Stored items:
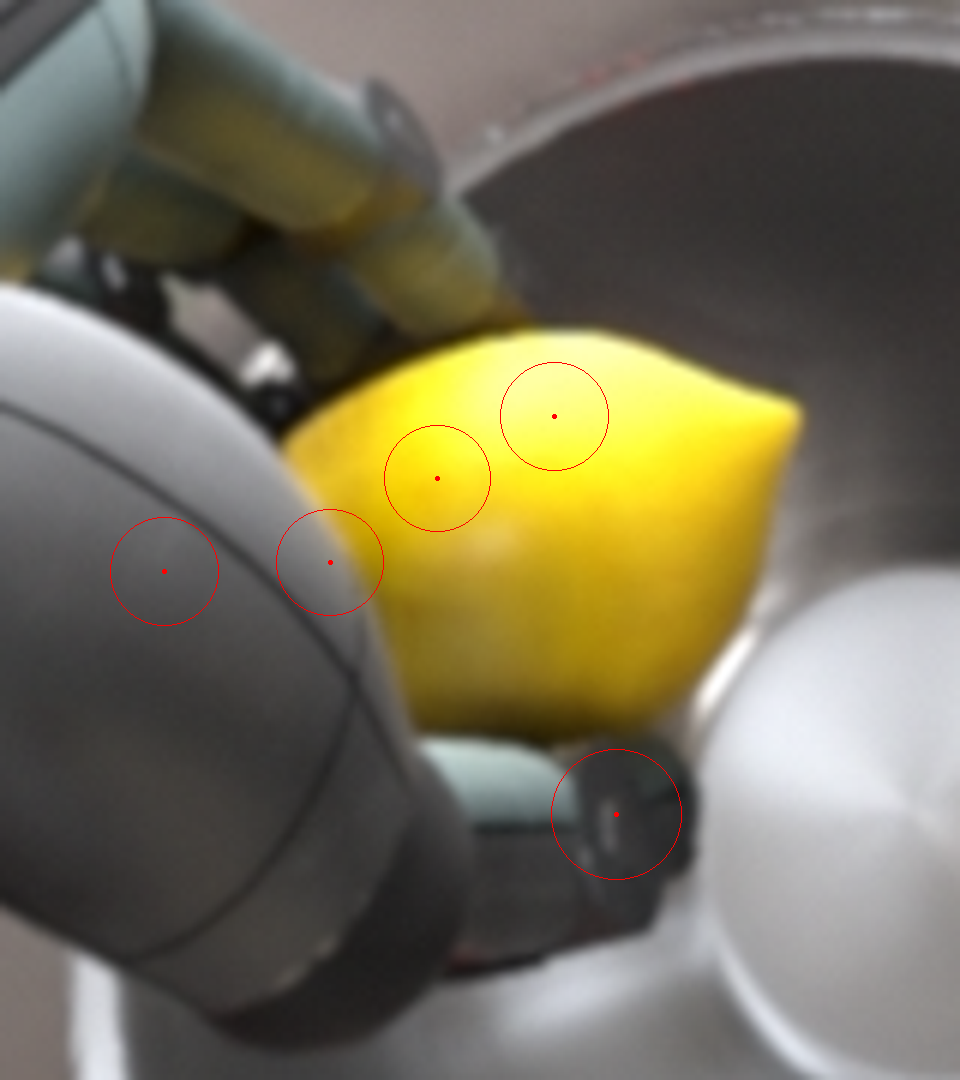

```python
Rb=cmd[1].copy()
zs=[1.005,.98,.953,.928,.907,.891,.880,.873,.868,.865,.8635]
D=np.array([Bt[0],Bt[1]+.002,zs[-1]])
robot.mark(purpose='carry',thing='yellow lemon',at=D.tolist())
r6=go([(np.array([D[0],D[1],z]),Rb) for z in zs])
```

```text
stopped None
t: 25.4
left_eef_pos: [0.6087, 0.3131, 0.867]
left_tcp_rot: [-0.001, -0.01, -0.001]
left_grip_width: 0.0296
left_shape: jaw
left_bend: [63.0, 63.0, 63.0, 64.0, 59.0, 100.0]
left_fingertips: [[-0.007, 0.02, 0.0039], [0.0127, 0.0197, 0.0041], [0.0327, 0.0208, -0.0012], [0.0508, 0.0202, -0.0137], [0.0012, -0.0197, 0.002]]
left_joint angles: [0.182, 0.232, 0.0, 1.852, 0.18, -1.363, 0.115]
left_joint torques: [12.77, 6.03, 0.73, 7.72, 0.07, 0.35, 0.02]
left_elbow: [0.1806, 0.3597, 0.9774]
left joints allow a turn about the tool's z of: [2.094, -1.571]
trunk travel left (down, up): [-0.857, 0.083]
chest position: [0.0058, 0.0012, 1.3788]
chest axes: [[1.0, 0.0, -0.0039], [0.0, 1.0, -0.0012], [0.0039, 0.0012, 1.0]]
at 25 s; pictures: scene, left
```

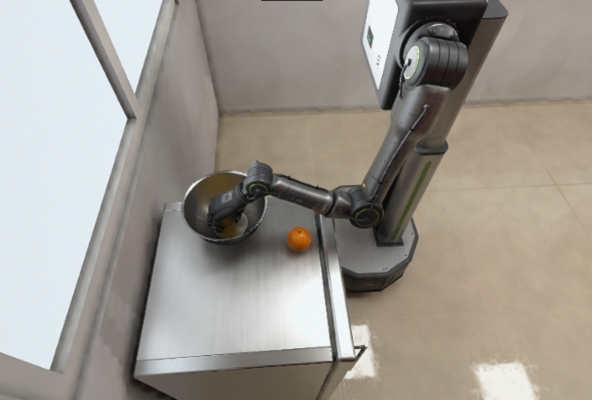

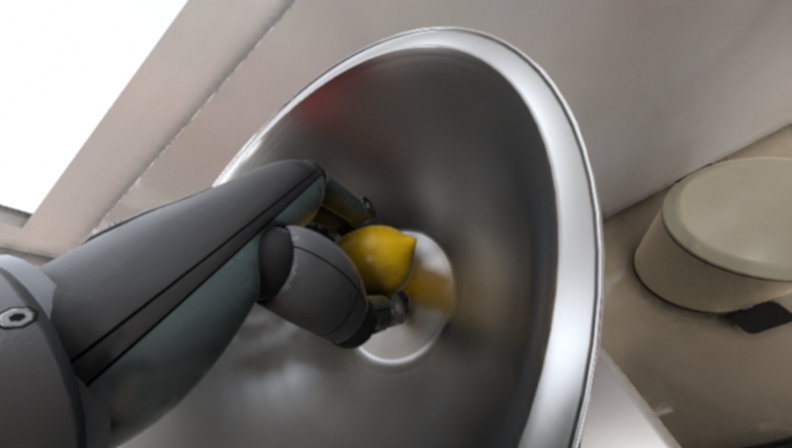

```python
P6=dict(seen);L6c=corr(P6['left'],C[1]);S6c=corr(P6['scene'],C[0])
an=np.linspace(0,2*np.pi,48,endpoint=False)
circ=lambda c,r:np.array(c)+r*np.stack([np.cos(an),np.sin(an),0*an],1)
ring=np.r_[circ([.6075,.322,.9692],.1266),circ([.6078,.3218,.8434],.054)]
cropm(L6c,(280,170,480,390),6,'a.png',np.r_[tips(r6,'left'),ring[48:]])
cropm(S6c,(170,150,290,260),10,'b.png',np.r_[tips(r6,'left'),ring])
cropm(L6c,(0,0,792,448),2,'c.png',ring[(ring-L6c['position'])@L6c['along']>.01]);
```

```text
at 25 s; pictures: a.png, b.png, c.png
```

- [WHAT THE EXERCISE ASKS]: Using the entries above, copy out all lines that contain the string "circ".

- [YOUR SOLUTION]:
circ=lambda c,r:np.array(c)+r*np.stack([np.cos(an),np.sin(an),0*an],1)
ring=np.r_[circ([.6075,.322,.9692],.1266),circ([.6078,.3218,.8434],.054)]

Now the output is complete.